Я разбирала письма — их больше четырех Тысяч — вроде как своеобразный итог семи лет, небольшие стопки писем от друзей, мамы, тонюсенькая от детей. И ящики ругани, море злобы и лжи, в котором нет-нет, да и выплеснется чье-то доброе слово. Спасибо тому, кто его написал. А книги — набралось за эти годы под тысячу томов, и журналы. Где только потом мы их разместим? Да, я умудрилась так поверить в постоянность нашей жизни до самого конца в Горьком, что купила два шкафа, письменный стол, книжные полки и еще много разных мелочей, создающих видимость прочного уклада и какой-то свой мир, уют. И невероятная какая-то жадность, что ли,— выбросить жалко,— и кажется, что все это не надо.
Я написала эти странички, выплеснула на них свои сегодняшние заботы. Завершила ими нашу горьковскую жизнь. Еще говорят: подвела черту. И впрямь, жизнь невидимыми линиями разделяется на какие-то фрагменты, как стоп-кадры: мое детство, моя юность, моя зрелость и мой закат. Мысленно пытаешься их проследить. Неужели это действительно была я? Чем же все это скрепляется? Как получается моя жизнь? Одна! И в единении со всеми, кого люблю.
Когда я писала книгу, мне казалось (и сейчас кажется) самым важным быть самой собой, не казаться ни лучше, ни хуже, ни злей, ни добрей, ни умнее и ни глупее, чем я есть. Я знаю, что мой рассказ может быть интересен людям не сам по себе, а потому что я живу рядом с Андреем. И в этом нет ни капли самоуничижения. А он часто говорит, что я должна написать книгу о своей семье и своей жизни до него — без него. А была ли она тогда? И когда он говорит «должна», то забывает, что мы с ним сами завели установку «никто никому ничего не должен». Мне думается, что судьба моих близких и моя вполне банальны — не в плохом смысле этого слова, а как нечто типичное для среды, в которой я выросла, и времени, в котором жила. Я, естественно, должна когда-то покинуть этот мир. У меня все еще не появилось страха за свою жизнь: может, 64 — еще не возраст. Но я страшусь той боли, которую мой уход принесет детям. И если я когда-нибудь возьмусь за книгу о себе, то только в надежде, что она сможет смягчить им утрату.

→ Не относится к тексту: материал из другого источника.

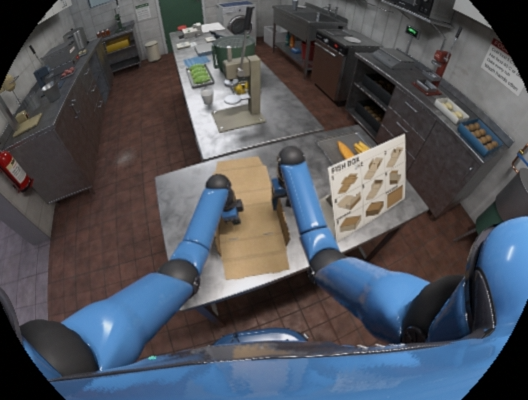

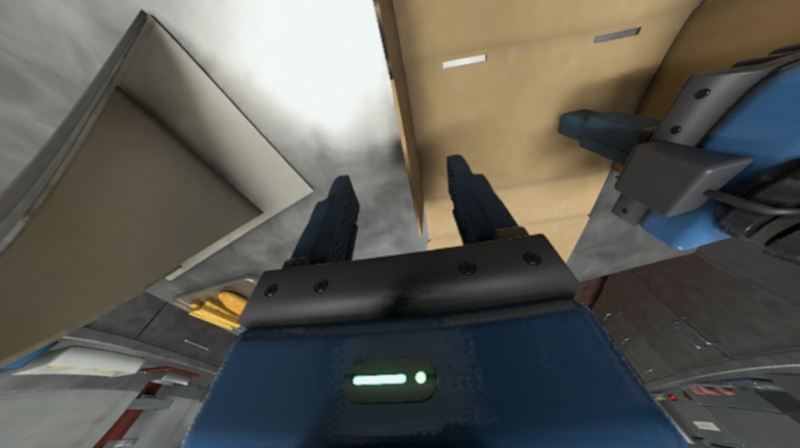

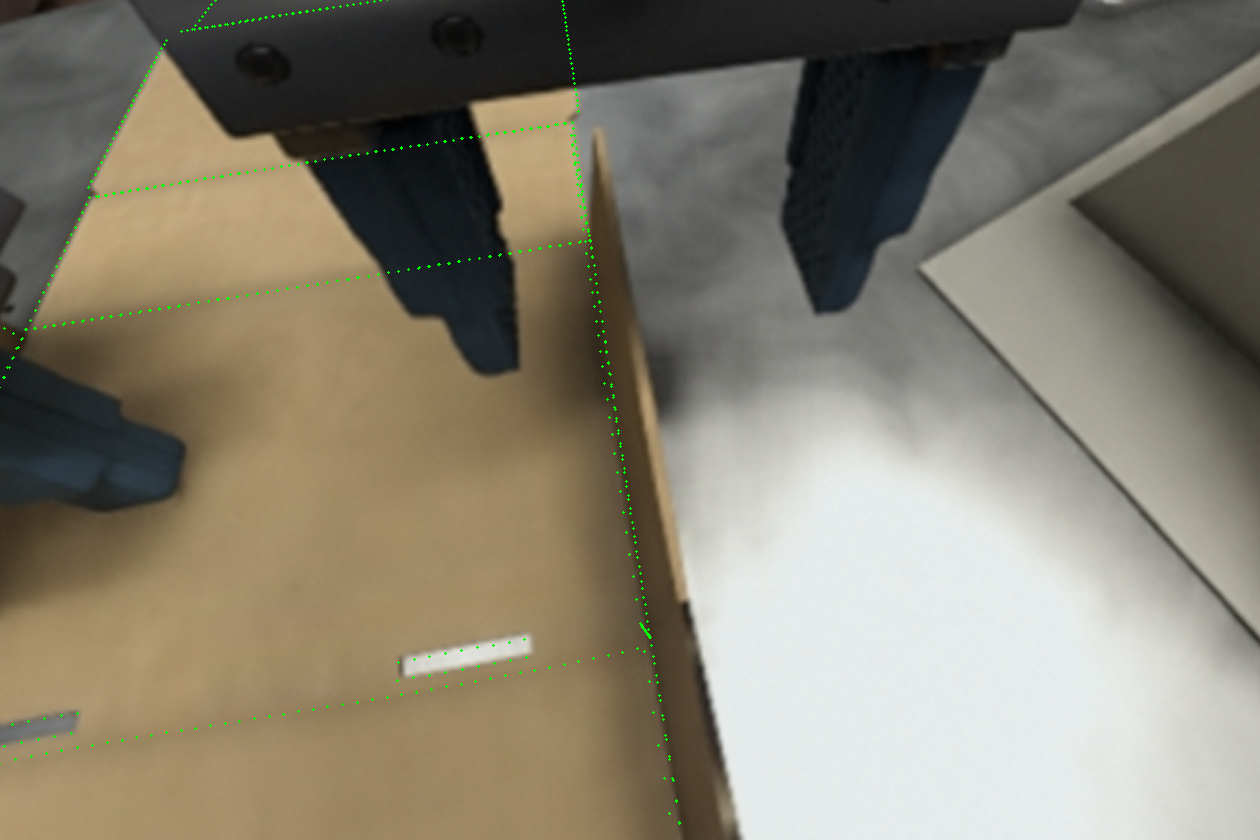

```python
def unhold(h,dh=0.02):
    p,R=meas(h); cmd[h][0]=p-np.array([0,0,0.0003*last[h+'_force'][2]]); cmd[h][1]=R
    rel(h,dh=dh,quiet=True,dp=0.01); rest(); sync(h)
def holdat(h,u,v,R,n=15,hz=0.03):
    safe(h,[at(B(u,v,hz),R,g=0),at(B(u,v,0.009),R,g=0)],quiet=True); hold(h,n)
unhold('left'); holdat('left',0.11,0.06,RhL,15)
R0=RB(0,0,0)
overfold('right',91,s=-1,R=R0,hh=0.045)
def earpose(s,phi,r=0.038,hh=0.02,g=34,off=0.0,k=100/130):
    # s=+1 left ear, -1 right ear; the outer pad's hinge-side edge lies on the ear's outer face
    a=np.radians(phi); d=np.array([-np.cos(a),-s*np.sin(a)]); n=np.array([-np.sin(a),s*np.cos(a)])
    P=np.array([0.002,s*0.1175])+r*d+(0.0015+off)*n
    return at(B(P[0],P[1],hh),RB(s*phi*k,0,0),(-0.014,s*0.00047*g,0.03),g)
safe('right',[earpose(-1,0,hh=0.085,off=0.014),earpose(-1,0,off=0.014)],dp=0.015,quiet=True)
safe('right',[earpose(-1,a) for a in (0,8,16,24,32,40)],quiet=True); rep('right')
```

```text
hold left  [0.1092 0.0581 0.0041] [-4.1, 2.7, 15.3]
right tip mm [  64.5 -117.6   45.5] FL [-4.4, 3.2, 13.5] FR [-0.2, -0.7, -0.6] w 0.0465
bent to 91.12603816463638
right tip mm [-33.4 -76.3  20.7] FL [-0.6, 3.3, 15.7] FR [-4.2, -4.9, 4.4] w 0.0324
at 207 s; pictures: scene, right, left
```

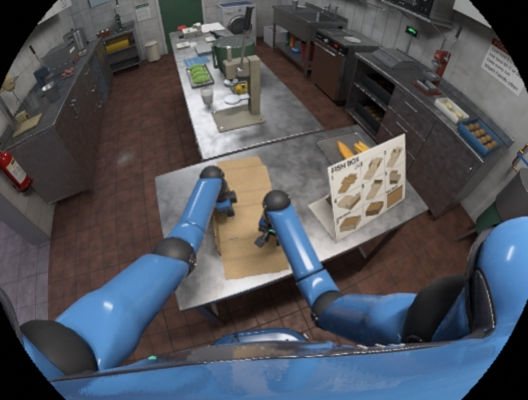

После выхода книги в США я получила много писем. Они были очень теплыми, дружескими. Правда, меня ругали за то, что мой взгляд на Америку и ее интеллигенцию очень поверхностен. И я с этим, в основном, согласна, хотя думаю, что даже мимолетное знакомство не есть повод умолчать о своих впечатлениях. И, право же, я не выдавала свои мысли за истину в последней инстанции. Я сомневалась в них, когда писала, и полна сомнений сегодня. В одно из женских писем (они вообще были больше от женщин, и это меня радовало) была вложена большая семейная фотография. Муж и жена (письмо от нее), сын с невесткой, дочь с зятем и внуки — много внуков. Эта фотография так напоминала ту, что помещена в моей книге (мама, дети, внуки, я, и только нет Андрея), так перекликалась внутренне с ней, что была как прямое доказательство, что все мы — и здесь, и там — живем одними стремлениями и одними заботами и в мире так просто. Если бы еще не было так сложно — ох, этот разделенный мир.